The Internet is now the background to most of our lives - for some it is central - but how much do
we really understand about how it works and what it's doing to us? This book by John Naughton is a great place to start. It gives you the history, enough of the technology and most importantly, a very good way past the myths and into the real significance of the Internet.
Naughton is in a good place to do this. He is part geek, part academic, part journalist, part enthusiast. The result is a book with comfortable authority. He doesn't let his knowledge get in the way of your understanding.
I am supposed to be a new media expert, but really I'm just a journalist interested in its effects. For me, the Internet is not just central to our lives, but environmental. However, I don't really know much about how it works. So From Gutenberg to Zuckerberg was very useful. What is the difference between the Internet and the Web? How can a digital system have a virus? How can I get information from a cloud? All these and more of the technical questions are answered. But Naughton goes further than simply providing a kind of Haynes Manual for the Internet.
From Gutenberg to Zuckerberg explores the concepts that make the Internet such an interesting and probably unique media force for social, political and economic change. He reminds us that the Internet is constantly evolving both as a structure as well as its content. He tells us to remember that disruption is the norm not the exception for the Internet. He asks us to think of the Internet as an ecology - a kind of living system, not a machine.
But it gets even more interesting and a little more contentious when he looks at the future. At this point Naughton changes persona somewhat from the affable guide to the Internet tapping away in his Cambridge study. Now we have John Naughton the Internet activist who believes that copyright is an outmoded restriction on the freedom that makes the Net such as creative force: "we're facing a situation where large numbers of our fellow citizens are effectively being criminalised by unenforceable laws".

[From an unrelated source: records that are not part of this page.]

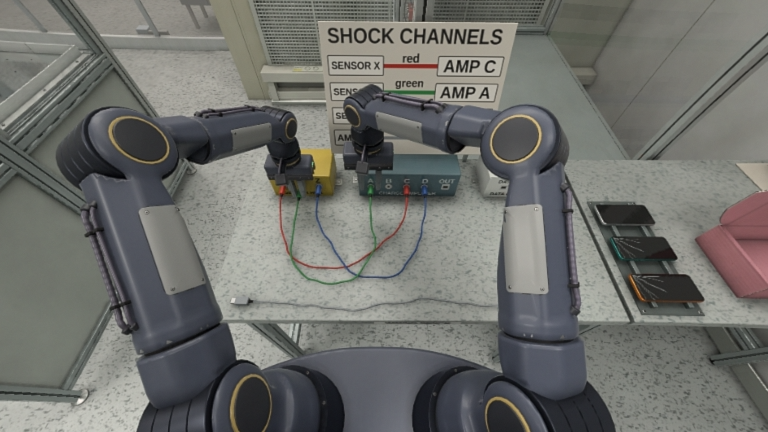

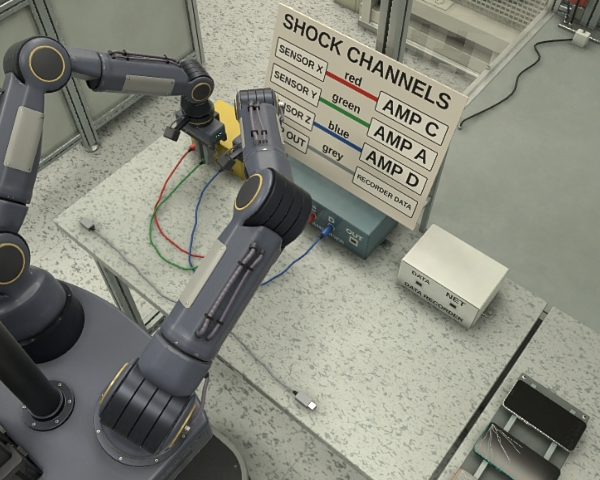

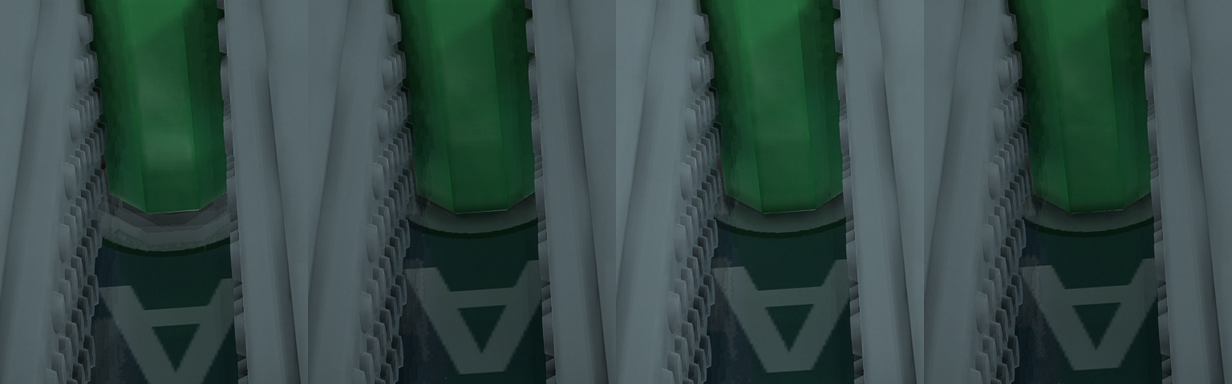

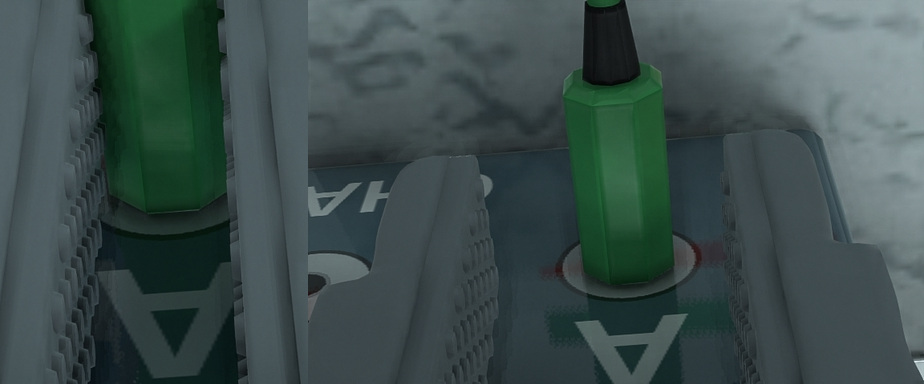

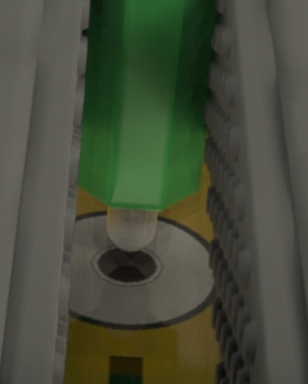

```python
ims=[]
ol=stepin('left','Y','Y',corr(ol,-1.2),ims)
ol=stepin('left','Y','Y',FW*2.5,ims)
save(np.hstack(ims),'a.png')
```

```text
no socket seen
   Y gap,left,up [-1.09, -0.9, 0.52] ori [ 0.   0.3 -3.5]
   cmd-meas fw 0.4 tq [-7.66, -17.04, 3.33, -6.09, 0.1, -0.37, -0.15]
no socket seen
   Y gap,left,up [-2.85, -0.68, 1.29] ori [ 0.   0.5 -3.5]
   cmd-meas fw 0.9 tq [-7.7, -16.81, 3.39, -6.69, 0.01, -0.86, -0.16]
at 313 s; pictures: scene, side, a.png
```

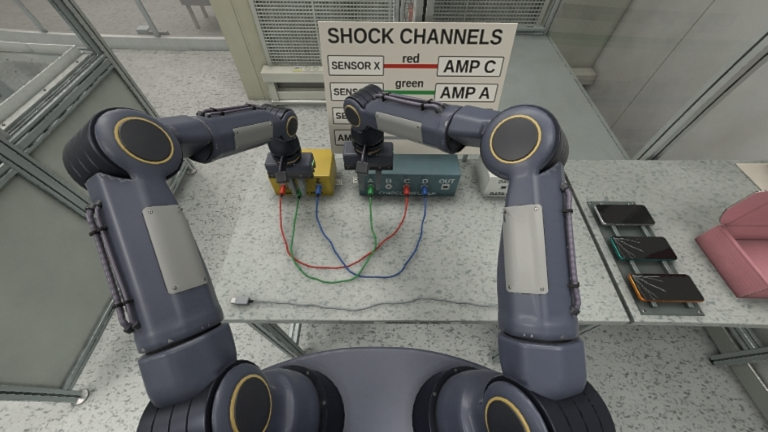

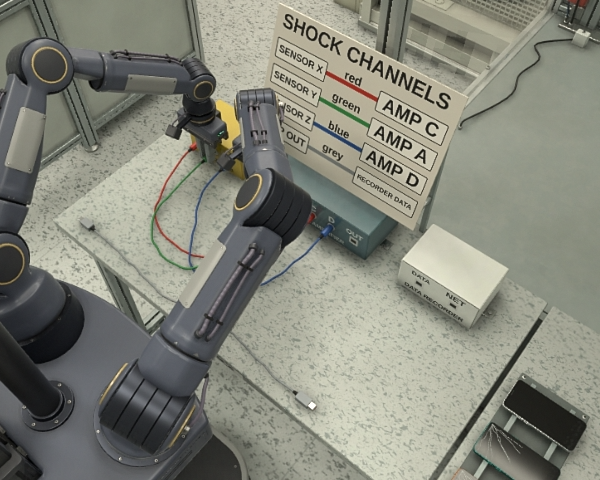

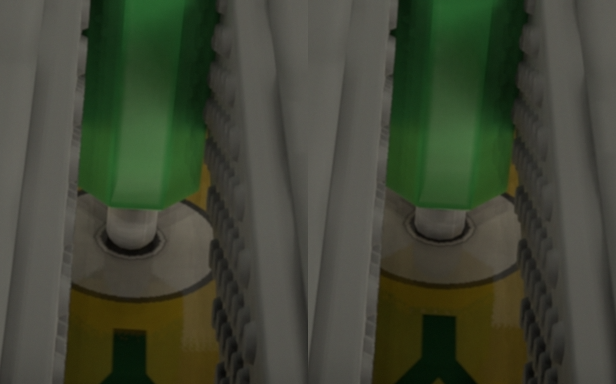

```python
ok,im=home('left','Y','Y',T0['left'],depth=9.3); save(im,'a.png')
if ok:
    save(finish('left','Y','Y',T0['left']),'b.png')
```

In the final chapter Naughton takes us on a tour of the future of the Internet with competing utopian and nightmare visions. Through Orwell, Huxley and then Steve Jobs we journey through the battlefield for the Open Internet. Naughton cites the excellent Timonthy Wu and Evegeny Morozov to warn us of how corporations as well as authoritarian governments might want to use the Internet to control and exploit us. But in the end this feels more like a sober celebration of the Internet than a diagnosis of decay.
This is a clear, readable, unpatronising, well structured book where the appendix and glossary are actually very useful. I would recommend it to anyone seeking to understand the Internet in the round. Perhaps you already know about programming, or web design or blogging. Perhaps you do online marketing, journalism or campaigning. Or perhaps the Internet is just where you go for friendship, amusement or shopping. In any case, you will know at least part of this story, but Naughton's book gives you the whole picture.